In 1997 he became the inaugural CEO of the Canadian Health Services Research Foundation (CHSRF), a nationally endowed organization founded to improve the relevance and use of health services research in health system decision-making.

Lomas has been a consultant to national and provincial governments in Canada, and also to non-governmental organizations, task forces and inquiries. He has worked on international health issues as a consultant for the World Health Organization, the World Bank, the International Development Research Centre and the Rockefeller Foundation in Indonesia, Sri Lanka, The Philippines, South Korea, Myanmar (Burma), Thailand and Australia. He has been a visiting professor or scientist at the University of Gadjah Mada in Indonesia (1990), the University of Sydney, Australia (where he was also a visiting scholar in the Department of Health of the New South Wales Government) (1996/97), and the Dutch national research and development agency ZonMw (2004).

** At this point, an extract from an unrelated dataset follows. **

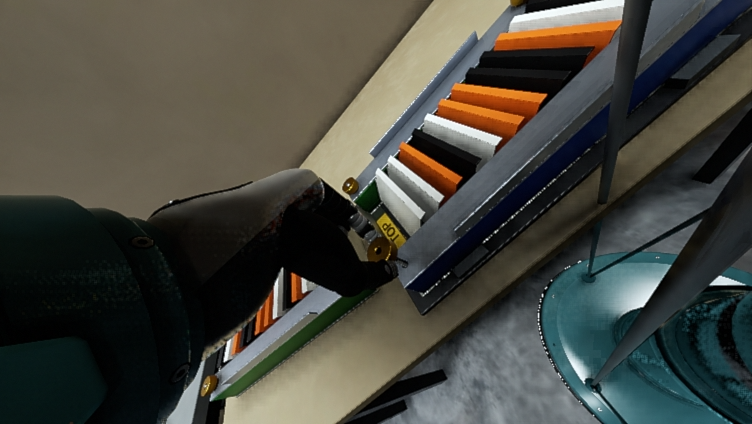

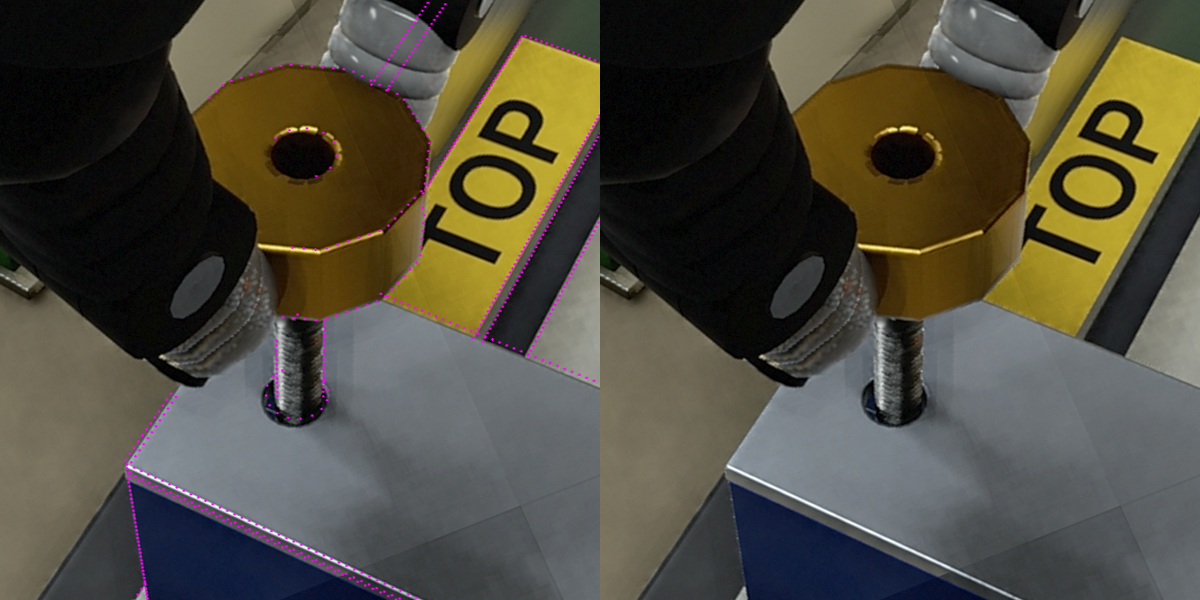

Lomas has published two books. He has also published many peer reviewed articles and book chapters in the area of health policy and health services research. He is recognized as an international leader for his work exploring the role and impact of research evidence in health systems decision-making and is seen in Canada as the "godfather of knowledge translation."

Lomas received an honorary doctorate from the University of Montreal in 2005 as part of the Department of Health Administration's 50th Anniversary celebrations. The Canadian Institutes of Health Research (CIHR) also recognized his achievements by establishing the Jonathan Lomas KT Doctoral Research Award Supplement in his honour. In 2006 he was elected as a Fellow of the Canadian Academy of Health Sciences (CAHS) and as a Specially Elected Fellow of the Royal Society of Canada.

Dr. Lomas became an Officer of the Order of Canada in January 2010; In 2012 he was awarded the Queen Elizabeth II Diamond Jubilee Medal.

==Personal life==

Jonathan Lomas is now retired and lives in Victoria, British Columbia with his wife B.J. Porter.

In 1980, he ran as a New Democratic Party candidate in the Canadian federal election in Toronto's Don Valley West riding. He placed third, with 9.6% of the popular vote.